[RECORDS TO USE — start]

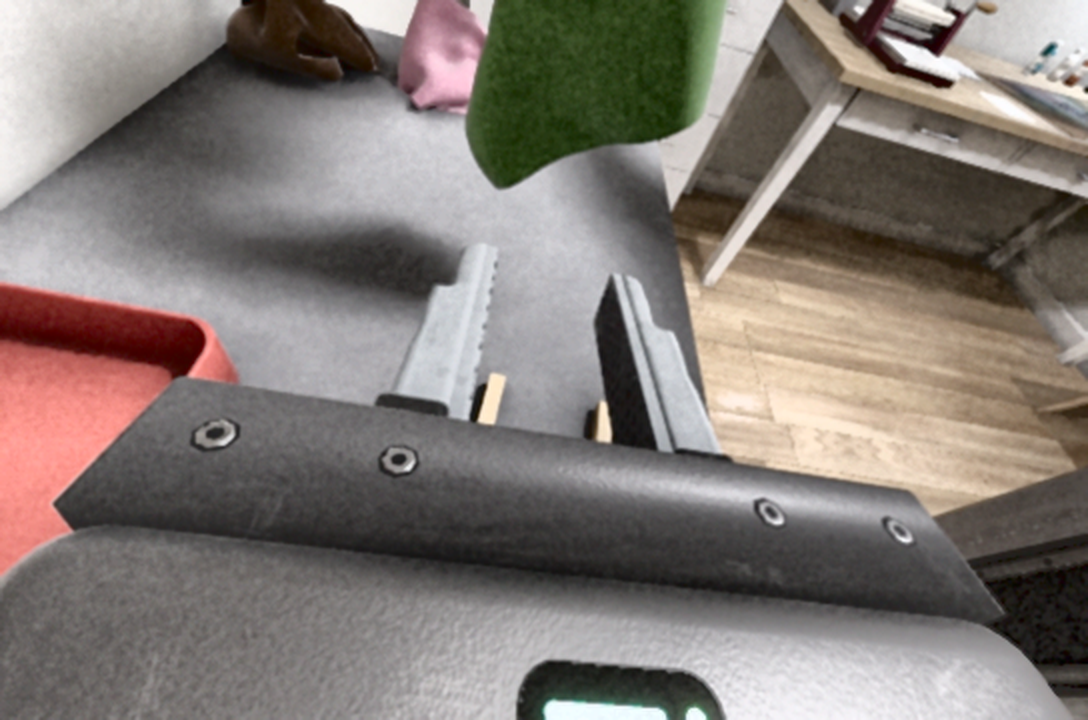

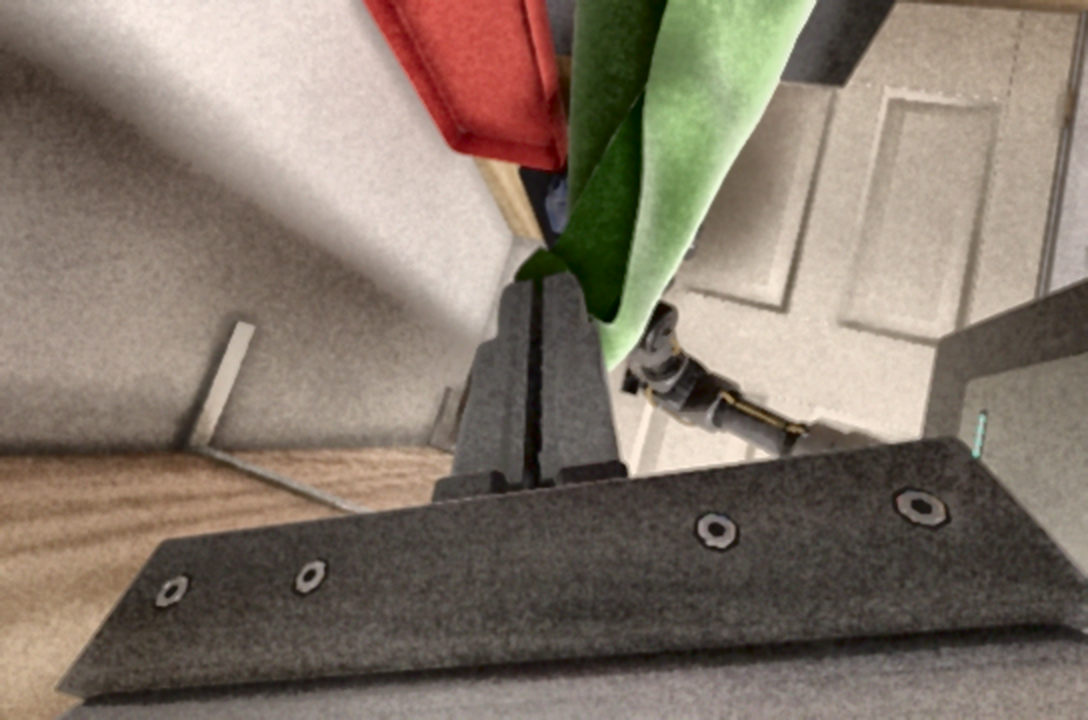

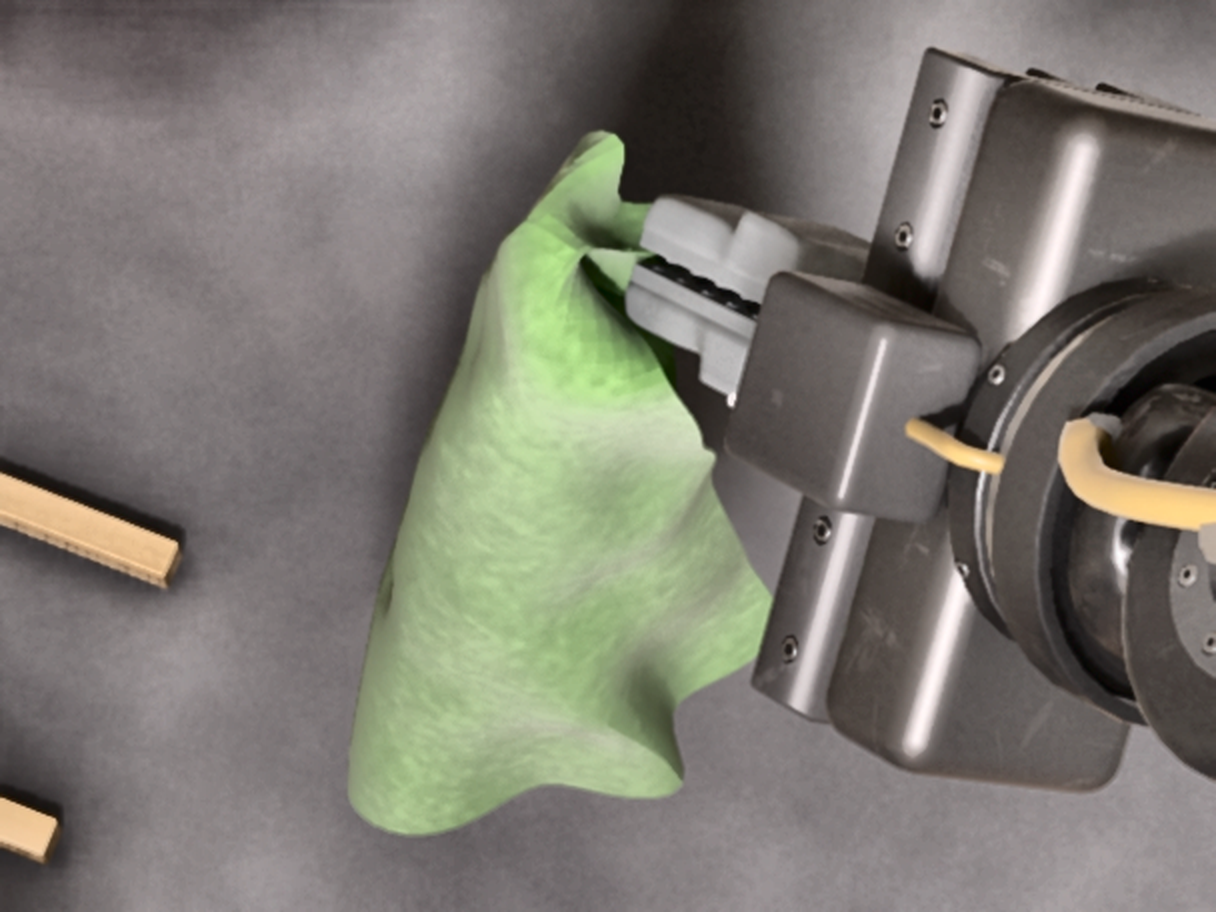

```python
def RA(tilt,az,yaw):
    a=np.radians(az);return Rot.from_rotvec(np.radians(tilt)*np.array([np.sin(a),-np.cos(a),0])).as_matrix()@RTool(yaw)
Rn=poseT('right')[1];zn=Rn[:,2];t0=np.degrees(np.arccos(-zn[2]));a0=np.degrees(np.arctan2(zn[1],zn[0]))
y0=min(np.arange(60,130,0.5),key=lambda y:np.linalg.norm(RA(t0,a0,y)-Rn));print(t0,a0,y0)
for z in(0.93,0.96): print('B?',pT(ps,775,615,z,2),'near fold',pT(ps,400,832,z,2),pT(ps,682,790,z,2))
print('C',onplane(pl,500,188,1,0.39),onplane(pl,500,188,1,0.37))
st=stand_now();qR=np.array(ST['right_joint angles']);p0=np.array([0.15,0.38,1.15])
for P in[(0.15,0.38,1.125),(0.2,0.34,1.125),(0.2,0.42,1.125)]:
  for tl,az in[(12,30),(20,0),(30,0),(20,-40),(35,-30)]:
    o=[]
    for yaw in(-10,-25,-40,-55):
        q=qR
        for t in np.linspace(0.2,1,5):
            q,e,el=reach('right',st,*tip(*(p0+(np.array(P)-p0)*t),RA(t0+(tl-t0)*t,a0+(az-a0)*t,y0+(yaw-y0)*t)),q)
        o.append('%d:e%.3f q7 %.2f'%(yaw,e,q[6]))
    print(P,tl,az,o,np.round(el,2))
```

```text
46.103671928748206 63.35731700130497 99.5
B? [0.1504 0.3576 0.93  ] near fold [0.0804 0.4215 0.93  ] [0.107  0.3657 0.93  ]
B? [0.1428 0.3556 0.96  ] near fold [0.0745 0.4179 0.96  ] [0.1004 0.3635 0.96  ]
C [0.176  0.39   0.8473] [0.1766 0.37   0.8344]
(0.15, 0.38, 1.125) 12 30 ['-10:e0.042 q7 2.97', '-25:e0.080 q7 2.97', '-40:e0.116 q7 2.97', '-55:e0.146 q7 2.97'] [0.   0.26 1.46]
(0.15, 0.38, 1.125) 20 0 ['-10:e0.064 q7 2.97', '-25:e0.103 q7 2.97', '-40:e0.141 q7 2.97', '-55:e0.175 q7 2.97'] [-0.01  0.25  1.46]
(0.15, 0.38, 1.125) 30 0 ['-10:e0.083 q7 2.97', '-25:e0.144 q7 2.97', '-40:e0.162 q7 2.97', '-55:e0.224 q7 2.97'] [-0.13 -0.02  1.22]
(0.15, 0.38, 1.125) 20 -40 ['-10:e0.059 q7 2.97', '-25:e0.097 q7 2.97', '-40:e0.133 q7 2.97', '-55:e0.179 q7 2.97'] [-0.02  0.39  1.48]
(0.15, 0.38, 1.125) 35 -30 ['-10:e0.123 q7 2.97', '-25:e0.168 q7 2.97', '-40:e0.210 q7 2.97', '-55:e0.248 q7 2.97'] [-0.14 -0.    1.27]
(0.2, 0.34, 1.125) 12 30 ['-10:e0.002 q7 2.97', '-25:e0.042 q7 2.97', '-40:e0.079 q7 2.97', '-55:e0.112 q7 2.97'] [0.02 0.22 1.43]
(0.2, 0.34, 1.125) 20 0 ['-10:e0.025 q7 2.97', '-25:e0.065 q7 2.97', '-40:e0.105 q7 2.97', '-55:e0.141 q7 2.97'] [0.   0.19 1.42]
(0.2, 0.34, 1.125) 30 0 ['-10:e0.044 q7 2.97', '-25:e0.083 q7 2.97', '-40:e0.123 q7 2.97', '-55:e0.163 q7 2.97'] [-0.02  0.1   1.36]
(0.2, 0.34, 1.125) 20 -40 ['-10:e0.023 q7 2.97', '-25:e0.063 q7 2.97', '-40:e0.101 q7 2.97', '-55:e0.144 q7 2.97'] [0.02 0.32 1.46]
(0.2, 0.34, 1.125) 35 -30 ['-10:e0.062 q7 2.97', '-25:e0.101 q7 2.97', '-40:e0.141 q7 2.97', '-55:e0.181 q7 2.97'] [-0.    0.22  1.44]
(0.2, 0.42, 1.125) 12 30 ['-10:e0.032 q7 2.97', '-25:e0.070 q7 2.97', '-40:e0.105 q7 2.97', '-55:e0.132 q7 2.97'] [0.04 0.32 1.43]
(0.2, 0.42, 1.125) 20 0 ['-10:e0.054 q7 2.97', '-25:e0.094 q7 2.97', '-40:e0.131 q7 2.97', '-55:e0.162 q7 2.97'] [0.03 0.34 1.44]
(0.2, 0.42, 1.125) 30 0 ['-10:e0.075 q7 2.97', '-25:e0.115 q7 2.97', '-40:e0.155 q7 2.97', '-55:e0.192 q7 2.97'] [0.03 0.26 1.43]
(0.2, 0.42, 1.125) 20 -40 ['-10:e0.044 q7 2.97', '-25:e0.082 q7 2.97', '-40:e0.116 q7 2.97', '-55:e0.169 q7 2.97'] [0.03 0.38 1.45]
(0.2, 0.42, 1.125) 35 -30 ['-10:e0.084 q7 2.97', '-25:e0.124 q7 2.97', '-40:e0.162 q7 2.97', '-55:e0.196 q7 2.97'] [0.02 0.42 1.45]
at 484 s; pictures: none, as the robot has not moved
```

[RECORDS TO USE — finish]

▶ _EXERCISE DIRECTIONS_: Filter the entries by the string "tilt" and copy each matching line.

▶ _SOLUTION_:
def RA(tilt,az,yaw):
    a=np.radians(az);return Rot.from_rotvec(np.radians(tilt)*np.array([np.sin(a),-np.cos(a),0])).as_matrix()@RTool(yaw)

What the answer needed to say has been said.